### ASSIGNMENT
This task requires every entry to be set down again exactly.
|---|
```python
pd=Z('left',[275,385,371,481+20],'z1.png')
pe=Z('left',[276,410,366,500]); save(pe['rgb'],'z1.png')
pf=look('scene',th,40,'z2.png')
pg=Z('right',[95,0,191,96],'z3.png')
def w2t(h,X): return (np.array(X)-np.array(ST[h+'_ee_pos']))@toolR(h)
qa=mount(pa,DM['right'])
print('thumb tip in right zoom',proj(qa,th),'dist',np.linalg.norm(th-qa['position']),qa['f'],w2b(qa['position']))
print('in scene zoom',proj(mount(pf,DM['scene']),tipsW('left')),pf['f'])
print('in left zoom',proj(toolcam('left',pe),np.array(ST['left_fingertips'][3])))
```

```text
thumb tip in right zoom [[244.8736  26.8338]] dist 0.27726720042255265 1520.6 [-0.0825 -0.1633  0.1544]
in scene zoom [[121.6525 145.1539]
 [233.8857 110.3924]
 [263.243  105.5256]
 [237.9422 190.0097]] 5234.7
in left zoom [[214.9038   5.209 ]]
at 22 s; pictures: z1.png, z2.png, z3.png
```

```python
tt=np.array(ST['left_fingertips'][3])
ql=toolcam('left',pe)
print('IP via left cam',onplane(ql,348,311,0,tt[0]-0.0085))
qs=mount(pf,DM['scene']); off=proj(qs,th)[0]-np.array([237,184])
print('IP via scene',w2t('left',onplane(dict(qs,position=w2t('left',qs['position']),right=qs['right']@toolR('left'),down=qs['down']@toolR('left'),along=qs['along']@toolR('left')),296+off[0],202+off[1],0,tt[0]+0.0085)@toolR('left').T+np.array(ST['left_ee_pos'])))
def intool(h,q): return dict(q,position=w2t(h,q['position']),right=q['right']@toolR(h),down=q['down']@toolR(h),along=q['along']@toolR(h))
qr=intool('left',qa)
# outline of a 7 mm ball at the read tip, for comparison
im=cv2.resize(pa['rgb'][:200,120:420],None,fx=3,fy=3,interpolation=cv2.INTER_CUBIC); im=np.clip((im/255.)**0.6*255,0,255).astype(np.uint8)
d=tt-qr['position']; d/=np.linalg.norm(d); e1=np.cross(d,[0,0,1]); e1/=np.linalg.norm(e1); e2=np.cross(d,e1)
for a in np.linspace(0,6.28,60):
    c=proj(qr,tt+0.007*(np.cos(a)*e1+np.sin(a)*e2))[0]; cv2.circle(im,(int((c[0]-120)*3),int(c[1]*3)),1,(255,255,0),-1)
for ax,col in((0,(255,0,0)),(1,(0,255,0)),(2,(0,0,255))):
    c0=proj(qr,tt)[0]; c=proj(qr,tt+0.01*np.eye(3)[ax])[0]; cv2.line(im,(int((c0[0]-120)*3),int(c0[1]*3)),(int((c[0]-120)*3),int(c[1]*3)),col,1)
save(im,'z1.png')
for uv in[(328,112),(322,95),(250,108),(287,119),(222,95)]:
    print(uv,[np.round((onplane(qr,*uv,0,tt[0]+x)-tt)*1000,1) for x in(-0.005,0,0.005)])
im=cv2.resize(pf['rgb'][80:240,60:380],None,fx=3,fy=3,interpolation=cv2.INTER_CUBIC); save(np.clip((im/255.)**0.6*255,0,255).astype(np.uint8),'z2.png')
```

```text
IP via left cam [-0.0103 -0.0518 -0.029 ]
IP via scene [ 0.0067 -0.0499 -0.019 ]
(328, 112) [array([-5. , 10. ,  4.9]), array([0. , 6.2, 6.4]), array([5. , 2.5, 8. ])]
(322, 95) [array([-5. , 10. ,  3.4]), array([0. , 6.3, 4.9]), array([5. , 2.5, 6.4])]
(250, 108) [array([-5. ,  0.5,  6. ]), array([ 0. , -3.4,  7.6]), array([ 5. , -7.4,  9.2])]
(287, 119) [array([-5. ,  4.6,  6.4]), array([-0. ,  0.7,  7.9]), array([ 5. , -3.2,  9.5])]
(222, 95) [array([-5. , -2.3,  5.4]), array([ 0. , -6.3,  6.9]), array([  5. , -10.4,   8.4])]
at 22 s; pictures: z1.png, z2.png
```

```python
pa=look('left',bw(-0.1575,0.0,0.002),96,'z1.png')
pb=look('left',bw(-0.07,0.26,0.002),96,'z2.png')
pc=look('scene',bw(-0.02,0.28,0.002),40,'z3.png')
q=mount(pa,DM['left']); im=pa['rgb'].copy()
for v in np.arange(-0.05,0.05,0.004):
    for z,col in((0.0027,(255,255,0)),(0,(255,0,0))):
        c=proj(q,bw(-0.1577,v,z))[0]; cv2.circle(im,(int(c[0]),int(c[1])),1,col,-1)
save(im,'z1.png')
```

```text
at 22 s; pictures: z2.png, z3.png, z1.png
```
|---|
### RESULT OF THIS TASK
```python
pd=Z('left',[275,385,371,481+20],'z1.png')
pe=Z('left',[276,410,366,500]); save(pe['rgb'],'z1.png')
pf=look('scene',th,40,'z2.png')
pg=Z('right',[95,0,191,96],'z3.png')
def w2t(h,X): return (np.array(X)-np.array(ST[h+'_ee_pos']))@toolR(h)
qa=mount(pa,DM['right'])
print('thumb tip in right zoom',proj(qa,th),'dist',np.linalg.norm(th-qa['position']),qa['f'],w2b(qa['position']))
print('in scene zoom',proj(mount(pf,DM['scene']),tipsW('left')),pf['f'])
print('in left zoom',proj(toolcam('left',pe),np.array(ST['left_fingertips'][3])))
```

```text
thumb tip in right zoom [[244.8736  26.8338]] dist 0.27726720042255265 1520.6 [-0.0825 -0.1633  0.1544]
in scene zoom [[121.6525 145.1539]
 [233.8857 110.3924]
 [263.243  105.5256]
 [237.9422 190.0097]] 5234.7
in left zoom [[214.9038   5.209 ]]
at 22 s; pictures: z1.png, z2.png, z3.png
```

```python
tt=np.array(ST['left_fingertips'][3])
ql=toolcam('left',pe)
print('IP via left cam',onplane(ql,348,311,0,tt[0]-0.0085))
qs=mount(pf,DM['scene']); off=proj(qs,th)[0]-np.array([237,184])
print('IP via scene',w2t('left',onplane(dict(qs,position=w2t('left',qs['position']),right=qs['right']@toolR('left'),down=qs['down']@toolR('left'),along=qs['along']@toolR('left')),296+off[0],202+off[1],0,tt[0]+0.0085)@toolR('left').T+np.array(ST['left_ee_pos'])))
def intool(h,q): return dict(q,position=w2t(h,q['position']),right=q['right']@toolR(h),down=q['down']@toolR(h),along=q['along']@toolR(h))
qr=intool('left',qa)
# outline of a 7 mm ball at the read tip, for comparison
im=cv2.resize(pa['rgb'][:200,120:420],None,fx=3,fy=3,interpolation=cv2.INTER_CUBIC); im=np.clip((im/255.)**0.6*255,0,255).astype(np.uint8)
d=tt-qr['position']; d/=np.linalg.norm(d); e1=np.cross(d,[0,0,1]); e1/=np.linalg.norm(e1); e2=np.cross(d,e1)
for a in np.linspace(0,6.28,60):
    c=proj(qr,tt+0.007*(np.cos(a)*e1+np.sin(a)*e2))[0]; cv2.circle(im,(int((c[0]-120)*3),int(c[1]*3)),1,(255,255,0),-1)
for ax,col in((0,(255,0,0)),(1,(0,255,0)),(2,(0,0,255))):
    c0=proj(qr,tt)[0]; c=proj(qr,tt+0.01*np.eye(3)[ax])[0]; cv2.line(im,(int((c0[0]-120)*3),int(c0[1]*3)),(int((c[0]-120)*3),int(c[1]*3)),col,1)
save(im,'z1.png')
for uv in[(328,112),(322,95),(250,108),(287,119),(222,95)]:
    print(uv,[np.round((onplane(qr,*uv,0,tt[0]+x)-tt)*1000,1) for x in(-0.005,0,0.005)])
im=cv2.resize(pf['rgb'][80:240,60:380],None,fx=3,fy=3,interpolation=cv2.INTER_CUBIC); save(np.clip((im/255.)**0.6*255,0,255).astype(np.uint8),'z2.png')
```

```text
IP via left cam [-0.0103 -0.0518 -0.029 ]
IP via scene [ 0.0067 -0.0499 -0.019 ]
(328, 112) [array([-5. , 10. ,  4.9]), array([0. , 6.2, 6.4]), array([5. , 2.5, 8. ])]
(322, 95) [array([-5. , 10. ,  3.4]), array([0. , 6.3, 4.9]), array([5. , 2.5, 6.4])]
(250, 108) [array([-5. ,  0.5,  6. ]), array([ 0. , -3.4,  7.6]), array([ 5. , -7.4,  9.2])]
(287, 119) [array([-5. ,  4.6,  6.4]), array([-0. ,  0.7,  7.9]), array([ 5. , -3.2,  9.5])]
(222, 95) [array([-5. , -2.3,  5.4]), array([ 0. , -6.3,  6.9]), array([  5. , -10.4,   8.4])]
at 22 s; pictures: z1.png, z2.png
```

```python
pa=look('left',bw(-0.1575,0.0,0.002),96,'z1.png')
pb=look('left',bw(-0.07,0.26,0.002),96,'z2.png')
pc=look('scene',bw(-0.02,0.28,0.002),40,'z3.png')
q=mount(pa,DM['left']); im=pa['rgb'].copy()
for v in np.arange(-0.05,0.05,0.004):
    for z,col in((0.0027,(255,255,0)),(0,(255,0,0))):
        c=proj(q,bw(-0.1577,v,z))[0]; cv2.circle(im,(int(c[0]),int(c[1])),1,col,-1)
save(im,'z1.png')
```

```text
at 22 s; pictures: z2.png, z3.png, z1.png
```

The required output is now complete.